Not a good look at all!!

Leggs

July 17th, 2012
1:19 pm

Sassy Me...Juicy Fruit :-)

July 17th, 2012
1:22 pm

:lol:

Okay off to the lab…

Exiled!

July 17th, 2012
1:32 pm

sorry Kimmie, couldnt respond promptly…

I know u are a rabid lefty as Oreailly is a rabid rightie so u wldnt agree on his opinion for the sake oof maintaining ur lefty post…it takes me in the middle to brin g uall to some comfortable accomodation.

Oreilly is a rightie alright but he makes sense sometimes,in fact most times…he aint Drugged Limbourgh! :lol:
Black folks in this country dont want nothing said aboout them by an outsider…but it doesnt take the gorilla/elephant in the room outa sight regardless.

Into the Light

July 17th, 2012
1:33 pm

hello, hello, hello…..is there anybody in there? Just nod if you can hear me…..

Leggs

July 17th, 2012
1:35 pm

Ex ~ how can a white man tell how a black family lives and what they go through to survive?? How??

kimmie

July 17th, 2012
1:41 pm

Ex – I really wasn’t waiting on a response!LOL!!!

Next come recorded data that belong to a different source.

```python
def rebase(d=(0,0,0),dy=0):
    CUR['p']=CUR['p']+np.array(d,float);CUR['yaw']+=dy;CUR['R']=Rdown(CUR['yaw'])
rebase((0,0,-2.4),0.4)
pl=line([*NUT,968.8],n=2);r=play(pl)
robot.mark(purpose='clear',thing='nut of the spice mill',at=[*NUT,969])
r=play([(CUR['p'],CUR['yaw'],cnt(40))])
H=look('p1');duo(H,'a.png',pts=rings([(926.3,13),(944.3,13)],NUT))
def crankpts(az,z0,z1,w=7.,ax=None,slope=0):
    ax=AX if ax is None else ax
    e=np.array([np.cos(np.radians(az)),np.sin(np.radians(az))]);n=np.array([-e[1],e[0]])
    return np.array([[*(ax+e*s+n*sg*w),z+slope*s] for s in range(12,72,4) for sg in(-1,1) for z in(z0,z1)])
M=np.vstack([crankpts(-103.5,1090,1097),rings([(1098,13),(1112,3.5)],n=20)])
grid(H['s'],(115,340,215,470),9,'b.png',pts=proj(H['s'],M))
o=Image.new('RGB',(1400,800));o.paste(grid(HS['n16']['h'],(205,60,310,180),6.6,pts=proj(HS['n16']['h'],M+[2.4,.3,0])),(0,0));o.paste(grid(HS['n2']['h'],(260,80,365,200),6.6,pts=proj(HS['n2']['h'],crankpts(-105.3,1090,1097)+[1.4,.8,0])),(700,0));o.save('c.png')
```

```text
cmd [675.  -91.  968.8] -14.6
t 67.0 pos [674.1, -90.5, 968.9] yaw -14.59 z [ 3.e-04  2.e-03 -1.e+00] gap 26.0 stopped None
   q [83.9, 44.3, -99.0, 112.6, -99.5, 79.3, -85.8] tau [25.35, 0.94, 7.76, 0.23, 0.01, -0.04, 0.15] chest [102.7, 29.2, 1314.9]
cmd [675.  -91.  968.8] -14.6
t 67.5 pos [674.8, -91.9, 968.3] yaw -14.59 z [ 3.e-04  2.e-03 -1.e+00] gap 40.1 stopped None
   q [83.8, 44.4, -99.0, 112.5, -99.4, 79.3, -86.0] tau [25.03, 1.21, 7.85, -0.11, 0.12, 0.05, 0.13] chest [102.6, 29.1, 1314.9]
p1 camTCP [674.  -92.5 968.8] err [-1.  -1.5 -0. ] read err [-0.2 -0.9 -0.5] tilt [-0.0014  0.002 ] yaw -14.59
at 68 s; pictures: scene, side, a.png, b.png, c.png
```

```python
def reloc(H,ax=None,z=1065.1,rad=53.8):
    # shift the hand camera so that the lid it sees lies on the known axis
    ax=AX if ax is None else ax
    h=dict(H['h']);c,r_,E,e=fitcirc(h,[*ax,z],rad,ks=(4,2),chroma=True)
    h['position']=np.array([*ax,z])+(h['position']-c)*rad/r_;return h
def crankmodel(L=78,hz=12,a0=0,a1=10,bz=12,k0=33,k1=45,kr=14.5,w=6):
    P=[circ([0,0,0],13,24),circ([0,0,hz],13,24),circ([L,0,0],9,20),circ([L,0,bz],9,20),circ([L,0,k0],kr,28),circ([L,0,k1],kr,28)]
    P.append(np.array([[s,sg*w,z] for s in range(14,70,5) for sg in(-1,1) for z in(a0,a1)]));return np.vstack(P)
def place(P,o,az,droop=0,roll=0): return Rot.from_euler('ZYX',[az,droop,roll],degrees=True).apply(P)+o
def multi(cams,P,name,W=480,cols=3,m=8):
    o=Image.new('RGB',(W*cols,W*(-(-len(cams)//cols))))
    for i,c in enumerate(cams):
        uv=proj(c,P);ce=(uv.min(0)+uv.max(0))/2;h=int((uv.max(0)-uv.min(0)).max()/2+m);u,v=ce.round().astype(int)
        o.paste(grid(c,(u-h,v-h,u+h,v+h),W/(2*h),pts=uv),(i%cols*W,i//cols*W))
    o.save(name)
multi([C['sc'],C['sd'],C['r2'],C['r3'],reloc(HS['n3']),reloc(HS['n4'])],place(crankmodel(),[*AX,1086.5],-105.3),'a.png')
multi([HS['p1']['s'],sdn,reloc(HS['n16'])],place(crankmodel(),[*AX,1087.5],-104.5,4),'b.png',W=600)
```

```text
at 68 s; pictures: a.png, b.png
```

Even a broken clock is right 2 times a day!

Into the Light

July 17th, 2012
1:44 pm

I didn’t hear the commentary, but I wonder why it has to be a black or white issue in the first place. Forgive me if I sound naive, but human beings need the same things to thrive and survive.

Exiled!

July 17th, 2012
1:50 pm

Leggs.. a white man can simply look at the stats and make a point…the same way a black,latina,yellow,blue person could look at the same stats…
in as far as what he was talking is concerned…..the number are what they are….

Exiled!

July 17th, 2012
1:54 pm

ITL..yea u didnt hear the commentary, it wasnt about survival..it was about breakdown of the family unit as we know it+ father and wife and kids together.

black men going Raw
black chics taking it Raw
no marriage
94 % of some such kids being outside the family home

woukld tyhose kids want to get married themselves or be single like their dads..thats was the discusion last nite

I think thats where Diva proly got her cue for todays topic

Exiled!

July 17th, 2012
1:55 pm

outside family unit not family home

Leggs

July 17th, 2012
1:56 pm

Ex ~nevamind. Wasn’t talking about stats.

kimmie

July 17th, 2012
2:00 pm

Exiled – Do you think the people that could benefit from knowing those stats heard them and are inspired to take action? I mean, you mentioned elephant in the room, but it’s not an elephant! We here those same bad stats all the time blasted everywhere! It’s nothing new and nothing everyone of every color has not heard before. O’Ri likes to get a rise out of folks and get ratings.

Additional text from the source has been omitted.